06/05/2014 – RAGUSE (NOVOpress) – En Italie, l’inquiétude s’étend face aux conséquences sanitaires du déferlement des clandestins. Après Chieti dans les Abruzzes, c’est au tour de Modica, dans la province de Raguse en Sicile, d’avoir peur pour ses enfants. La ville est voisine du port de Pozzallo, où les clandestins arrivent actuellement à jet continu : 1100 en 24 heures, par exemple, le 30 avril, ramassés par la Marine militaire italienne dans le canal de Sicile et débarqués à Pozzallo malgré les protestations désespérées du maire. Même la Repubblica, c’est dire, reconnaît que « Pozzallo explose ». Or il semblerait que les mêmes autocars, loués par l’administration à des compagnies privées, soient employés indifféremment pour le transfert des clandestins en centre d’accueil, le soir, et pour les sorties scolaires voire le ramassage scolaire du matin à Modica. « D’après des informations recueillies informellement, les compagnies de cars ne procéderaient à aucune désinfection ».

Le conseiller municipal Michele Colombo (élu sur une liste indépendante du centre gauche) a lancé l’alarme dans le journal local (copie d’écran en Une), après avoir été alerté par des parents d’élèves, en pleine saison des sorties scolaires. « Il est facile, écrit le conseiller, de comprendre l’inquiétude des parents étant donné que, ces derniers jours, d’après ce que rapportent les organes de presse encore aujourd’hui, on a diagnostiqué chez certains immigrés la tuberculose et la gale, et qu’une femme avait le Sida déclaré. Le risque de contagion semble donc, dans ces conditions, extrêmement élevé, et certains parents, en signe de protestation, ont déjà décidé de ne pas envoyer leurs enfants à une sortie scolaire organisée lundi prochain ».

Le conseiller tient à souligner qu’il n’est pas « animé par des attitudes racistes, il ne manquerait plus que ça » mais qu’il se contente de transmettre les inquiétudes des parents : « nous demandons aux institutions d’intervenir en temps utile pour vérifier tous les transports ».

Le maire Ignazio Abbate (membre de l’Unione di Centro, petit parti démocrate chrétien qui faisait partie de la coalition mondialiste de Mario Monti et soutient aujourd’hui le gouvernement Renzi) a dénoncé en réponse ceux qui « créent l’alarmisme dans la population ». Selon lui, la compagnie qui assure le ramassage scolaire « a renoncé à son contrat avec la préfecture pour le transport des immigrés, rescapés des débarquements, dans les centres d’accueil ». On notera que le maire, par une ambiguïté probablement délibérée, parle du « transport scolaire des élèves ». Qu’en est-il des sorties ponctuelles ?

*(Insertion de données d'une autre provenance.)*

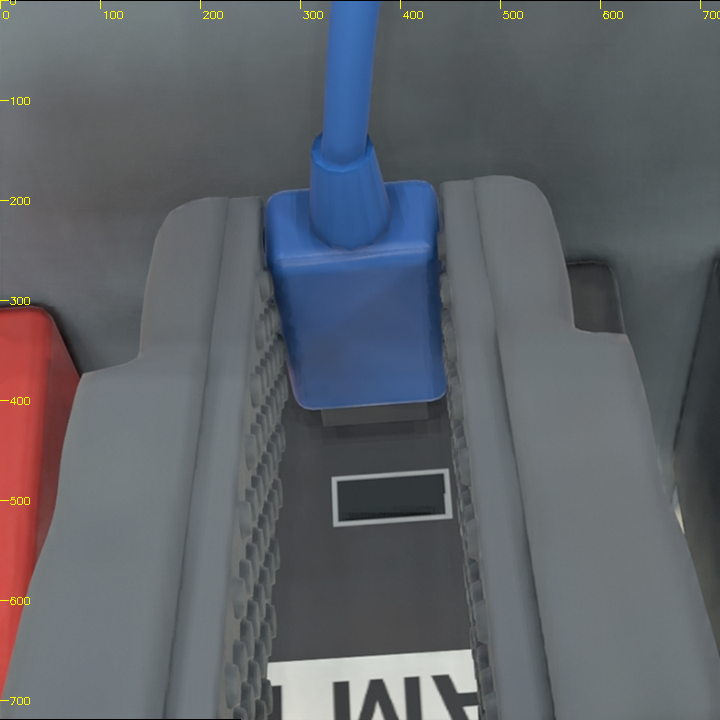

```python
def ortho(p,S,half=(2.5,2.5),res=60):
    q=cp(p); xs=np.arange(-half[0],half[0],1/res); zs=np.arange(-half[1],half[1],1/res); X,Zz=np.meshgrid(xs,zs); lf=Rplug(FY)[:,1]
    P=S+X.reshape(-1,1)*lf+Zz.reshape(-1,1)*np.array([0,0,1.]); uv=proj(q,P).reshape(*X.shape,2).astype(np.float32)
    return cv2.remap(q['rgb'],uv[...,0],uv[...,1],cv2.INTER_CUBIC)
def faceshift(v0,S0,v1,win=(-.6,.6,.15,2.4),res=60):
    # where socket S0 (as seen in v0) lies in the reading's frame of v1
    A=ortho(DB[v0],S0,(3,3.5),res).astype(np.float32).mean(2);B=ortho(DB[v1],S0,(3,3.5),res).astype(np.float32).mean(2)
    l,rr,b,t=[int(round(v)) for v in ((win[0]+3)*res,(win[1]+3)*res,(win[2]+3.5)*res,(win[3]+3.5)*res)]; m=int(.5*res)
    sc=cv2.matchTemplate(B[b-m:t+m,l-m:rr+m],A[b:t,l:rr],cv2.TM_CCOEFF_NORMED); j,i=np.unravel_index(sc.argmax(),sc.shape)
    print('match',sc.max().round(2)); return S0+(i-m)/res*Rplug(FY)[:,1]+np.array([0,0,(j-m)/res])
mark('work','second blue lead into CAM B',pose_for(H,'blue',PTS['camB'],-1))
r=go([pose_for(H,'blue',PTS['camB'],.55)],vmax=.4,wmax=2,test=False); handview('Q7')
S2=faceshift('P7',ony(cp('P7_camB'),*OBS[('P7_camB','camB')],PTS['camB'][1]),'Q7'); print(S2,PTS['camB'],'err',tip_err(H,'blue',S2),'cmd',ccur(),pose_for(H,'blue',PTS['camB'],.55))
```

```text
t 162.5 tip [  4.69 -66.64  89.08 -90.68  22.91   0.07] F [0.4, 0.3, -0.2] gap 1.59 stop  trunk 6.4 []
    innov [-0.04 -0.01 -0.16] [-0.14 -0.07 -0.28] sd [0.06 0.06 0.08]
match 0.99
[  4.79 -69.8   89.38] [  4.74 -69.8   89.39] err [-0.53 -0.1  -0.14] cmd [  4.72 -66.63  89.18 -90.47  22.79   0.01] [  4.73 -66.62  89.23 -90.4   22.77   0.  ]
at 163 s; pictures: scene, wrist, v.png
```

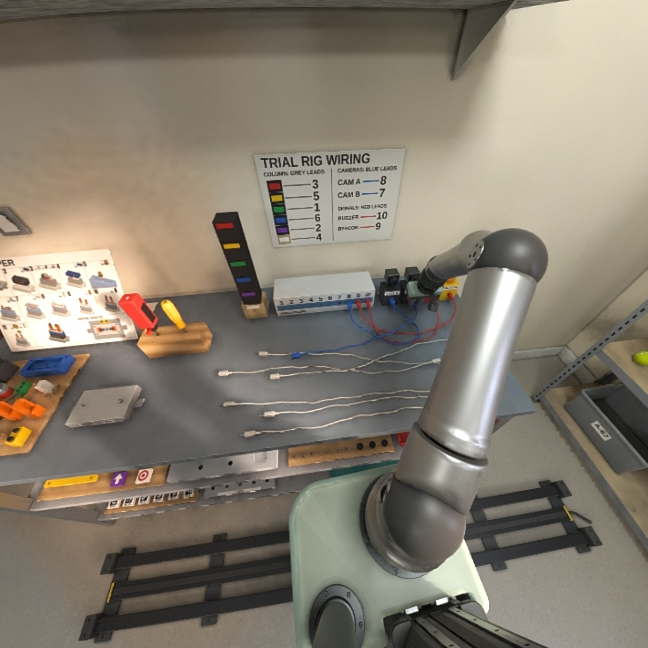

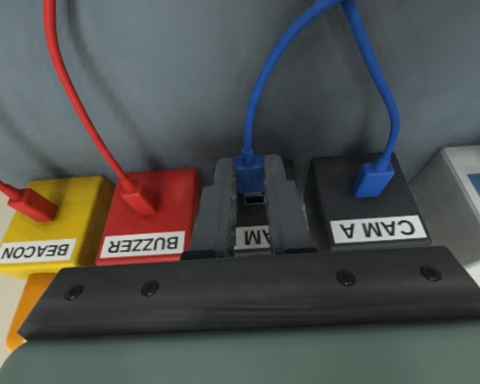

Les réactions à la submersion migratoire étaient devenues inexistantes ou inaudibles en Italie – tout particulièrement, la concordance chronologique est objective, depuis la visite du Pape François à Lampedusa en juillet dernier.

Peut-on espérer que, directement menacés dans leurs propres familles, les Italiens sortiront enfin de l’aveuglement béat ou de la torpeur résignée ?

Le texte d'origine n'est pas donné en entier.